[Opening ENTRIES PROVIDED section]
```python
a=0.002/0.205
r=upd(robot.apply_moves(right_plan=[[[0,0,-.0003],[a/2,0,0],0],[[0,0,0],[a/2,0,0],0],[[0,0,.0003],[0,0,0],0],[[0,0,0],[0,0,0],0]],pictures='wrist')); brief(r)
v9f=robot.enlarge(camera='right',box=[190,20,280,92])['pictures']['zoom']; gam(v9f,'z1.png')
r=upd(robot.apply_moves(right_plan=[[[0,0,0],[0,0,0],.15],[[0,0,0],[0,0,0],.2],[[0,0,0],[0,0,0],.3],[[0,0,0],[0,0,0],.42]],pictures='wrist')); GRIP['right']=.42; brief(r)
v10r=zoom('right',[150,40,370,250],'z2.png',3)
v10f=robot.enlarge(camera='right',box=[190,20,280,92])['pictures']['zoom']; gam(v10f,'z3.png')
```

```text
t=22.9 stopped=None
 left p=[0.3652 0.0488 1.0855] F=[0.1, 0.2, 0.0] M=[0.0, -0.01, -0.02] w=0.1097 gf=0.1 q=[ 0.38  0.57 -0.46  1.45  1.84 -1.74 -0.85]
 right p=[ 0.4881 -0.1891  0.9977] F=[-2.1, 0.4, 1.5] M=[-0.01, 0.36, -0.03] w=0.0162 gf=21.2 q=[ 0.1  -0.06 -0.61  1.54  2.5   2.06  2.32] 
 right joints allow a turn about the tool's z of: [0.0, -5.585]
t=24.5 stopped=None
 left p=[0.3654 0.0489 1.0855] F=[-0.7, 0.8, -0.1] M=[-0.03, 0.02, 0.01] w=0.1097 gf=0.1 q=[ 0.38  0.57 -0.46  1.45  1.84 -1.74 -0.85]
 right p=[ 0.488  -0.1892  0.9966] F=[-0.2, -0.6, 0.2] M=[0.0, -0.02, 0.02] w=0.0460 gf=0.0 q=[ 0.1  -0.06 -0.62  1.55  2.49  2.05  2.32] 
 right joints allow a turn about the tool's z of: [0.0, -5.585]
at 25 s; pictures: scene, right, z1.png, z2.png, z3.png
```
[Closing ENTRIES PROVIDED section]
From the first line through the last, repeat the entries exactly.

```python
a=0.002/0.205
r=upd(robot.apply_moves(right_plan=[[[0,0,-.0003],[a/2,0,0],0],[[0,0,0],[a/2,0,0],0],[[0,0,.0003],[0,0,0],0],[[0,0,0],[0,0,0],0]],pictures='wrist')); brief(r)
v9f=robot.enlarge(camera='right',box=[190,20,280,92])['pictures']['zoom']; gam(v9f,'z1.png')
r=upd(robot.apply_moves(right_plan=[[[0,0,0],[0,0,0],.15],[[0,0,0],[0,0,0],.2],[[0,0,0],[0,0,0],.3],[[0,0,0],[0,0,0],.42]],pictures='wrist')); GRIP['right']=.42; brief(r)
v10r=zoom('right',[150,40,370,250],'z2.png',3)
v10f=robot.enlarge(camera='right',box=[190,20,280,92])['pictures']['zoom']; gam(v10f,'z3.png')
```

```text
t=22.9 stopped=None
 left p=[0.3652 0.0488 1.0855] F=[0.1, 0.2, 0.0] M=[0.0, -0.01, -0.02] w=0.1097 gf=0.1 q=[ 0.38  0.57 -0.46  1.45  1.84 -1.74 -0.85]
 right p=[ 0.4881 -0.1891  0.9977] F=[-2.1, 0.4, 1.5] M=[-0.01, 0.36, -0.03] w=0.0162 gf=21.2 q=[ 0.1  -0.06 -0.61  1.54  2.5   2.06  2.32] 
 right joints allow a turn about the tool's z of: [0.0, -5.585]
t=24.5 stopped=None
 left p=[0.3654 0.0489 1.0855] F=[-0.7, 0.8, -0.1] M=[-0.03, 0.02, 0.01] w=0.1097 gf=0.1 q=[ 0.38  0.57 -0.46  1.45  1.84 -1.74 -0.85]
 right p=[ 0.488  -0.1892  0.9966] F=[-0.2, -0.6, 0.2] M=[0.0, -0.02, 0.02] w=0.0460 gf=0.0 q=[ 0.1  -0.06 -0.62  1.55  2.49  2.05  2.32] 
 right joints allow a turn about the tool's z of: [0.0, -5.585]
at 25 s; pictures: scene, right, z1.png, z2.png, z3.png
```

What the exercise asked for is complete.